Fentie triggers downtown election

Premier Dennis Fentie has called a byelection for Whitehorse Centre on December 13. He dropped the writ Friday morning. On Wednesday evening, the Yukon Party acclaimed Mike Nixon as its candidate for the riding.

Premier Dennis Fentie has called a byelection for Whitehorse Centre on December 13.

He dropped the writ Friday morning. On Wednesday evening, the Yukon Party acclaimed Mike Nixon as its candidate for the riding.

The affable 41-year-old is the past owner of the Family Fun Centre in Riverdale. Today he runs a property management company and a graphic design firm.

He may prove a clever choice for a party that’s routinely portrayed by the opposition as cold-hearted and arrogant.

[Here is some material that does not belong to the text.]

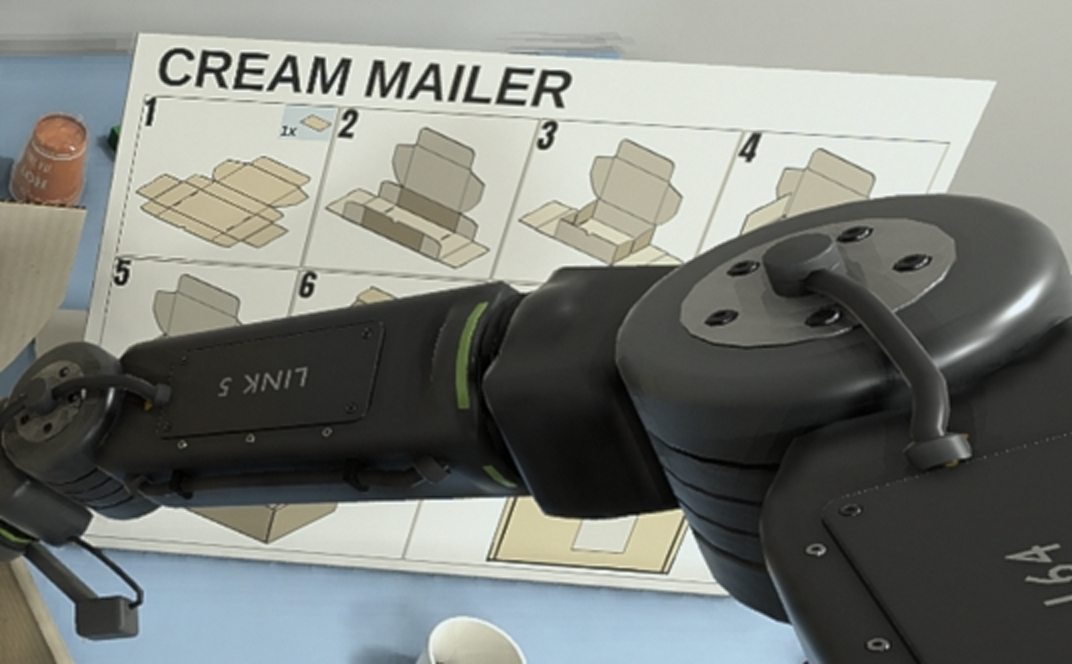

In 2002, Nixon’s young son, Jack, was diagnosed with autism. He soon discovered there were no services available in the territory that targeted the neurological disorder.

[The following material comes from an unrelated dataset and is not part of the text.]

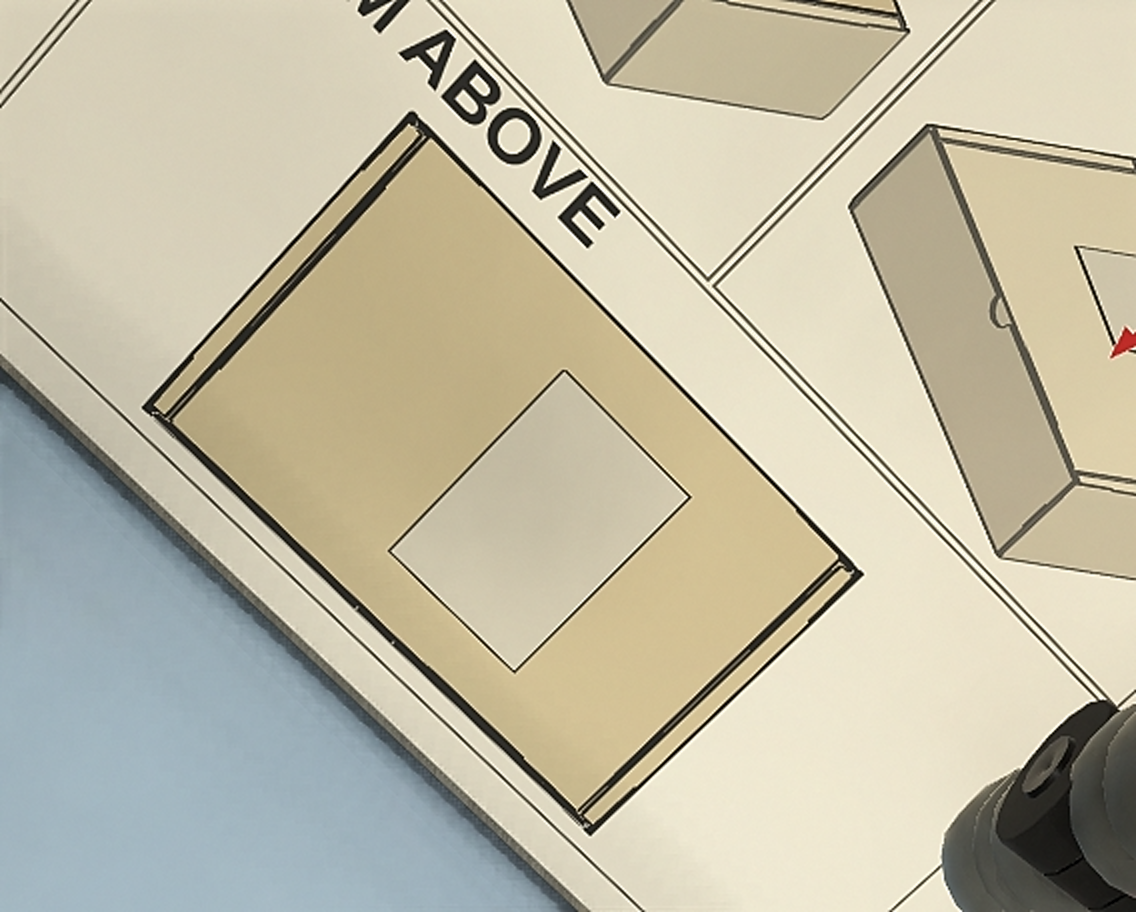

“So I rolled up my sleeves and went to work,” said Nixon. He co-founded Autism Yukon. In co-operation with the territorial government, the group helped establish services for autistic children.

“They took a risk,” he said of the Yukon Party. “And today, many families with children who have autism are benefitting from the services in the Yukon. And these services are second to none.”

He also spent five years working with at-risk youth in the downtown area. “I’ve travelled every street and every alley in downtown Whitehorse, connecting with people in need,” said Nixon.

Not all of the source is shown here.